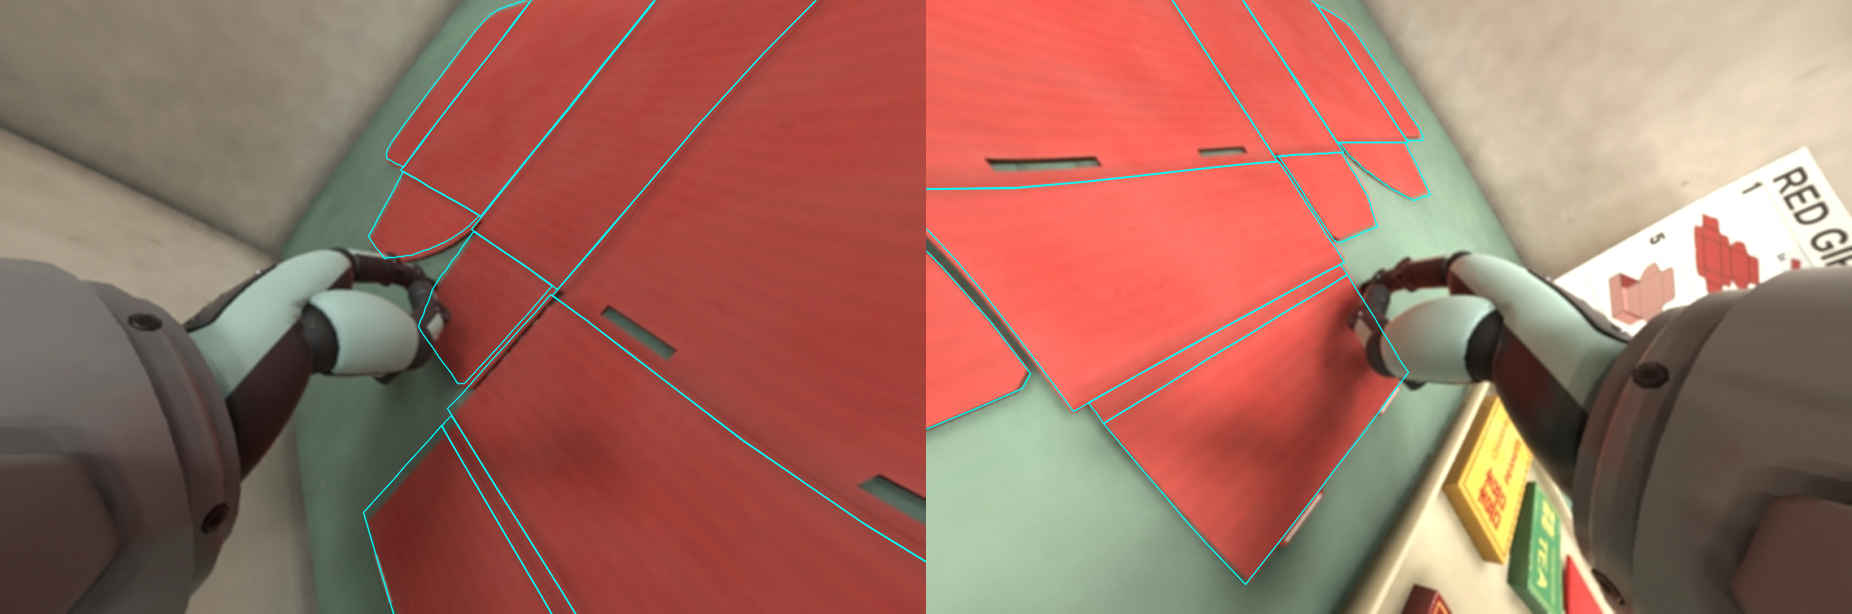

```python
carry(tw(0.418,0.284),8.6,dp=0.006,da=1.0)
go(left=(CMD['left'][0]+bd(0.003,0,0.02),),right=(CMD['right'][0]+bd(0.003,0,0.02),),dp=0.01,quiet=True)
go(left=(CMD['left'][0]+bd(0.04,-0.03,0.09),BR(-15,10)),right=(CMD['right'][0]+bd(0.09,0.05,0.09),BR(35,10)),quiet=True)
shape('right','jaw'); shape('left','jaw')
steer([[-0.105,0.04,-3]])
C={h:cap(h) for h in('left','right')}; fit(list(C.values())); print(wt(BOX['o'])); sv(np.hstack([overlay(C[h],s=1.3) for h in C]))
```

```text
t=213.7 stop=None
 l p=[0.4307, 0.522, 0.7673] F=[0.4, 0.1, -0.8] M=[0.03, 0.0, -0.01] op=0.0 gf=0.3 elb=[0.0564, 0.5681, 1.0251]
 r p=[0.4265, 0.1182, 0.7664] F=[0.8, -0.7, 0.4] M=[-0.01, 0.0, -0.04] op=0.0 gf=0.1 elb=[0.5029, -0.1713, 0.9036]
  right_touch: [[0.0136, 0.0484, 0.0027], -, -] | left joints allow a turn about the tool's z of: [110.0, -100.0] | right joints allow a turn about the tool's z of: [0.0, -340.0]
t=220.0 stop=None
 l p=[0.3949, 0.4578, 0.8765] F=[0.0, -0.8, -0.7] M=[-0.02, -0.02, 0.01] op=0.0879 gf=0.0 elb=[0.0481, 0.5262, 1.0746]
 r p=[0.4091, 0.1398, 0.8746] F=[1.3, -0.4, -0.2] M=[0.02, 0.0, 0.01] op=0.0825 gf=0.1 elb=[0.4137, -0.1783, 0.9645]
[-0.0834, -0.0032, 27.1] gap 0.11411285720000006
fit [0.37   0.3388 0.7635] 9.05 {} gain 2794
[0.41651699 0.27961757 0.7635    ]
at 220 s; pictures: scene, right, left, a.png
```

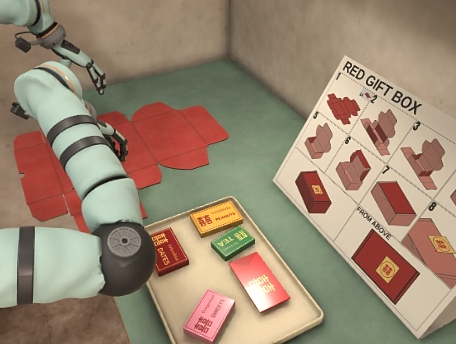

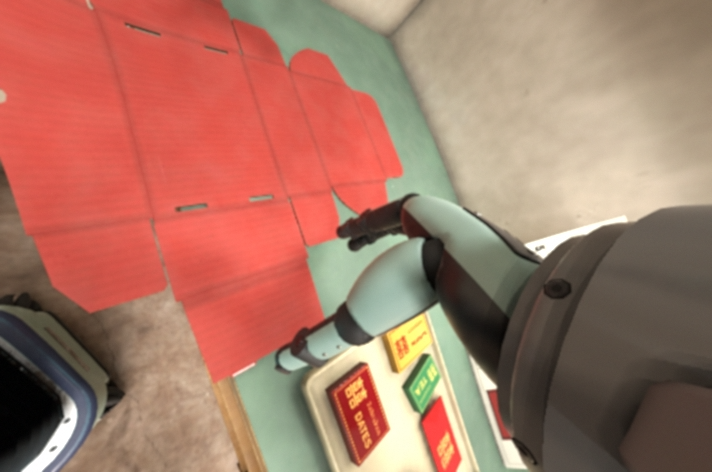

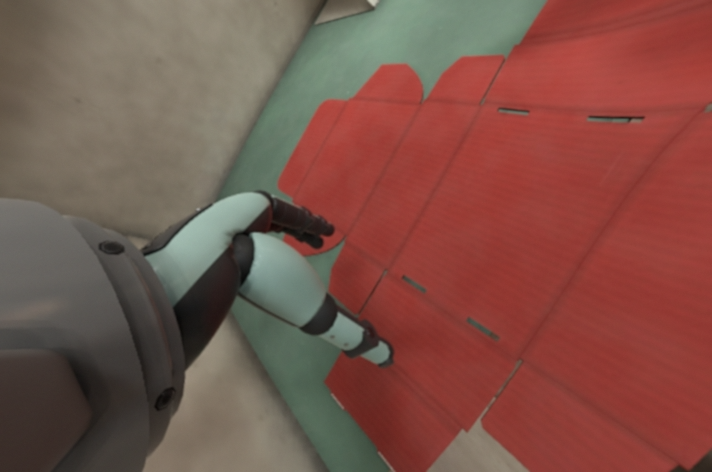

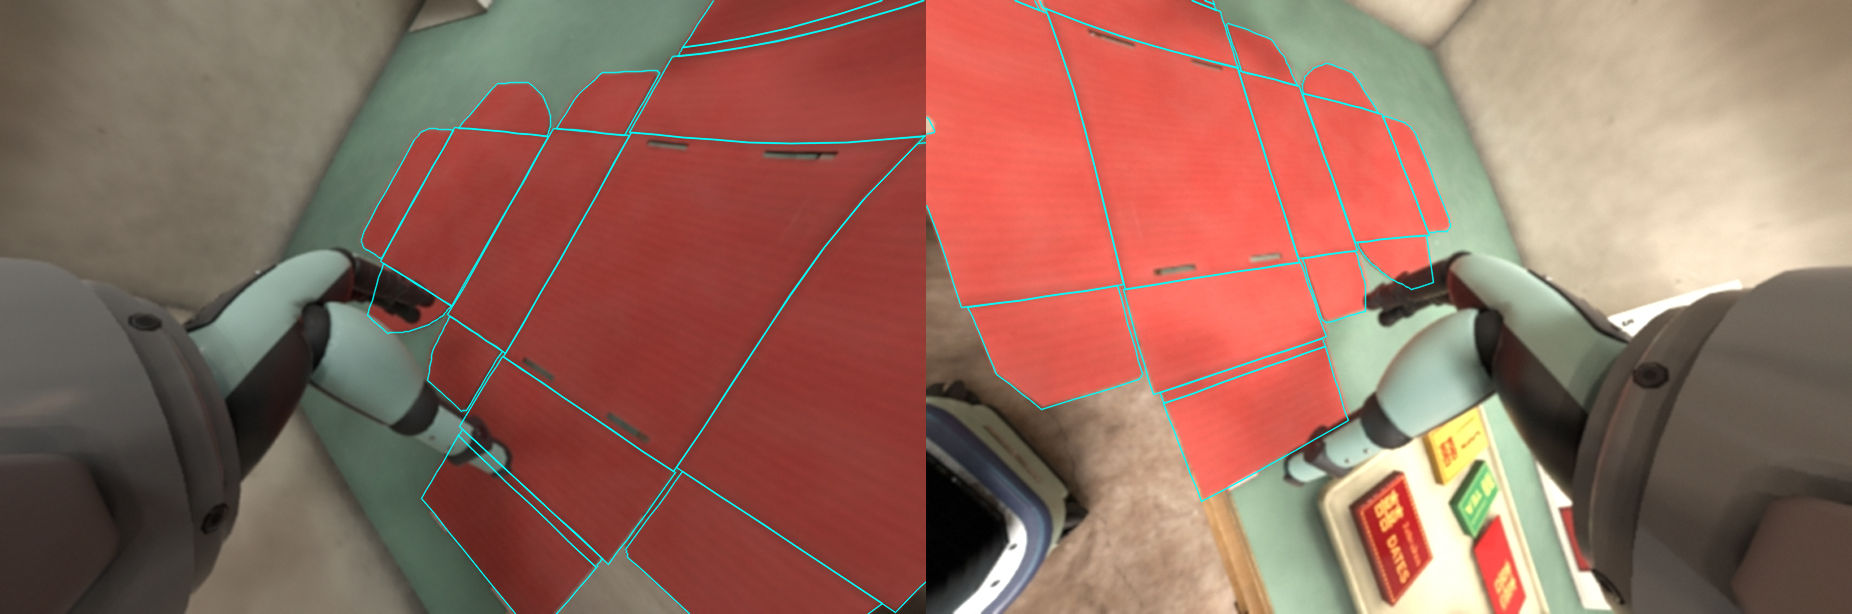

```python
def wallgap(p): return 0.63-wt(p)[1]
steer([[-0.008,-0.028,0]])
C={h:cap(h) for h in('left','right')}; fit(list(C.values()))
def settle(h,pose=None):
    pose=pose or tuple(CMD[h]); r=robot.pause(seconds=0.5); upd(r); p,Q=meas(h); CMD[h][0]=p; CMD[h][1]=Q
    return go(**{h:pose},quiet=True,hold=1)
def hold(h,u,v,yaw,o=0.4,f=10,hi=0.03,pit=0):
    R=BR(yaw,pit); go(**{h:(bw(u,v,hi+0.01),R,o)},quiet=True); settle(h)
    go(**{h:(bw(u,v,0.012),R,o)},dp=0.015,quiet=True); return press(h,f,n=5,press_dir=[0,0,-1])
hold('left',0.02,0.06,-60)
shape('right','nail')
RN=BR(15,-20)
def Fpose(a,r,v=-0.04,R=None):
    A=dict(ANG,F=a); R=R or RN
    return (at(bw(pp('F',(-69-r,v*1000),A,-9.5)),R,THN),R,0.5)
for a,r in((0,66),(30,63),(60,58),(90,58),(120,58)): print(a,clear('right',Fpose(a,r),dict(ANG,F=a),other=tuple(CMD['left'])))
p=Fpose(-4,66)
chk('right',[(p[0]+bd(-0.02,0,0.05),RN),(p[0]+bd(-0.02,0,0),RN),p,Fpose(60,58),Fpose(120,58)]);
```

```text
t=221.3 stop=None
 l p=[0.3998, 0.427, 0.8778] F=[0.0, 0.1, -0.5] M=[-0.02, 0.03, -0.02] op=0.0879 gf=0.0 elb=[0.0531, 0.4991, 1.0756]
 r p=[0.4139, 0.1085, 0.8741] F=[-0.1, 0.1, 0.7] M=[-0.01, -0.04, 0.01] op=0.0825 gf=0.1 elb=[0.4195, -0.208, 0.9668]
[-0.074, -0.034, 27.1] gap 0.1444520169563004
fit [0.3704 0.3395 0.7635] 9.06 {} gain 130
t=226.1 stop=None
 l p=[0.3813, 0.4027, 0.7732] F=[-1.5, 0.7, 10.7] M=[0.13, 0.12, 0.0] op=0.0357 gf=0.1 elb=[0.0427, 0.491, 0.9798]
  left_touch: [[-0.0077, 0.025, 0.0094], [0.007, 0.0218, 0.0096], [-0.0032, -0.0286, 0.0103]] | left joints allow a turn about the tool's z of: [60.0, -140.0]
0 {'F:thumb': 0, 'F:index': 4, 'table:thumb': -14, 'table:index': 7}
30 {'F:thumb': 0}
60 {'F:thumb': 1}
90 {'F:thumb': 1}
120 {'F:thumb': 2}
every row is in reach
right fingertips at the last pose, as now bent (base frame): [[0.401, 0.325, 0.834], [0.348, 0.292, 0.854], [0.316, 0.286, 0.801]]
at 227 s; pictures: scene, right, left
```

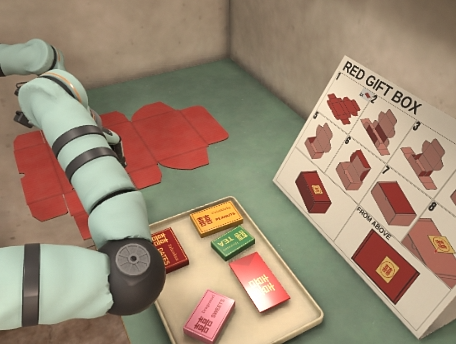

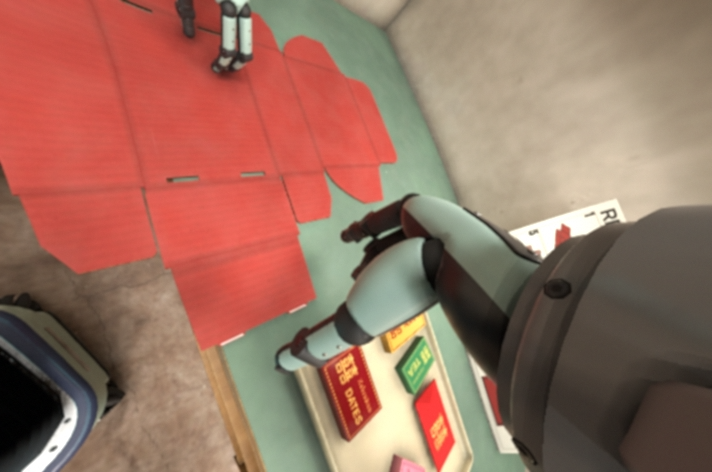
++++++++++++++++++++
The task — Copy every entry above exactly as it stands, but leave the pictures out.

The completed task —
```python
carry(tw(0.418,0.284),8.6,dp=0.006,da=1.0)
go(left=(CMD['left'][0]+bd(0.003,0,0.02),),right=(CMD['right'][0]+bd(0.003,0,0.02),),dp=0.01,quiet=True)
go(left=(CMD['left'][0]+bd(0.04,-0.03,0.09),BR(-15,10)),right=(CMD['right'][0]+bd(0.09,0.05,0.09),BR(35,10)),quiet=True)
shape('right','jaw'); shape('left','jaw')
steer([[-0.105,0.04,-3]])
C={h:cap(h) for h in('left','right')}; fit(list(C.values())); print(wt(BOX['o'])); sv(np.hstack([overlay(C[h],s=1.3) for h in C]))
```

```text
t=213.7 stop=None
 l p=[0.4307, 0.522, 0.7673] F=[0.4, 0.1, -0.8] M=[0.03, 0.0, -0.01] op=0.0 gf=0.3 elb=[0.0564, 0.5681, 1.0251]
 r p=[0.4265, 0.1182, 0.7664] F=[0.8, -0.7, 0.4] M=[-0.01, 0.0, -0.04] op=0.0 gf=0.1 elb=[0.5029, -0.1713, 0.9036]
  right_touch: [[0.0136, 0.0484, 0.0027], -, -] | left joints allow a turn about the tool's z of: [110.0, -100.0] | right joints allow a turn about the tool's z of: [0.0, -340.0]
t=220.0 stop=None
 l p=[0.3949, 0.4578, 0.8765] F=[0.0, -0.8, -0.7] M=[-0.02, -0.02, 0.01] op=0.0879 gf=0.0 elb=[0.0481, 0.5262, 1.0746]
 r p=[0.4091, 0.1398, 0.8746] F=[1.3, -0.4, -0.2] M=[0.02, 0.0, 0.01] op=0.0825 gf=0.1 elb=[0.4137, -0.1783, 0.9645]
[-0.0834, -0.0032, 27.1] gap 0.11411285720000006
fit [0.37   0.3388 0.7635] 9.05 {} gain 2794
[0.41651699 0.27961757 0.7635    ]
at 220 s; pictures: scene, right, left, a.png
```





```python
def wallgap(p): return 0.63-wt(p)[1]
steer([[-0.008,-0.028,0]])
C={h:cap(h) for h in('left','right')}; fit(list(C.values()))
def settle(h,pose=None):
    pose=pose or tuple(CMD[h]); r=robot.pause(seconds=0.5); upd(r); p,Q=meas(h); CMD[h][0]=p; CMD[h][1]=Q
    return go(**{h:pose},quiet=True,hold=1)
def hold(h,u,v,yaw,o=0.4,f=10,hi=0.03,pit=0):
    R=BR(yaw,pit); go(**{h:(bw(u,v,hi+0.01),R,o)},quiet=True); settle(h)
    go(**{h:(bw(u,v,0.012),R,o)},dp=0.015,quiet=True); return press(h,f,n=5,press_dir=[0,0,-1])
hold('left',0.02,0.06,-60)
shape('right','nail')
RN=BR(15,-20)
def Fpose(a,r,v=-0.04,R=None):
    A=dict(ANG,F=a); R=R or RN
    return (at(bw(pp('F',(-69-r,v*1000),A,-9.5)),R,THN),R,0.5)
for a,r in((0,66),(30,63),(60,58),(90,58),(120,58)): print(a,clear('right',Fpose(a,r),dict(ANG,F=a),other=tuple(CMD['left'])))
p=Fpose(-4,66)
chk('right',[(p[0]+bd(-0.02,0,0.05),RN),(p[0]+bd(-0.02,0,0),RN),p,Fpose(60,58),Fpose(120,58)]);
```

```text
t=221.3 stop=None
 l p=[0.3998, 0.427, 0.8778] F=[0.0, 0.1, -0.5] M=[-0.02, 0.03, -0.02] op=0.0879 gf=0.0 elb=[0.0531, 0.4991, 1.0756]
 r p=[0.4139, 0.1085, 0.8741] F=[-0.1, 0.1, 0.7] M=[-0.01, -0.04, 0.01] op=0.0825 gf=0.1 elb=[0.4195, -0.208, 0.9668]
[-0.074, -0.034, 27.1] gap 0.1444520169563004
fit [0.3704 0.3395 0.7635] 9.06 {} gain 130
t=226.1 stop=None
 l p=[0.3813, 0.4027, 0.7732] F=[-1.5, 0.7, 10.7] M=[0.13, 0.12, 0.0] op=0.0357 gf=0.1 elb=[0.0427, 0.491, 0.9798]
  left_touch: [[-0.0077, 0.025, 0.0094], [0.007, 0.0218, 0.0096], [-0.0032, -0.0286, 0.0103]] | left joints allow a turn about the tool's z of: [60.0, -140.0]
0 {'F:thumb': 0, 'F:index': 4, 'table:thumb': -14, 'table:index': 7}
30 {'F:thumb': 0}
60 {'F:thumb': 1}
90 {'F:thumb': 1}
120 {'F:thumb': 2}
every row is in reach
right fingertips at the last pose, as now bent (base frame): [[0.401, 0.325, 0.834], [0.348, 0.292, 0.854], [0.316, 0.286, 0.801]]
at 227 s; pictures: scene, right, left
```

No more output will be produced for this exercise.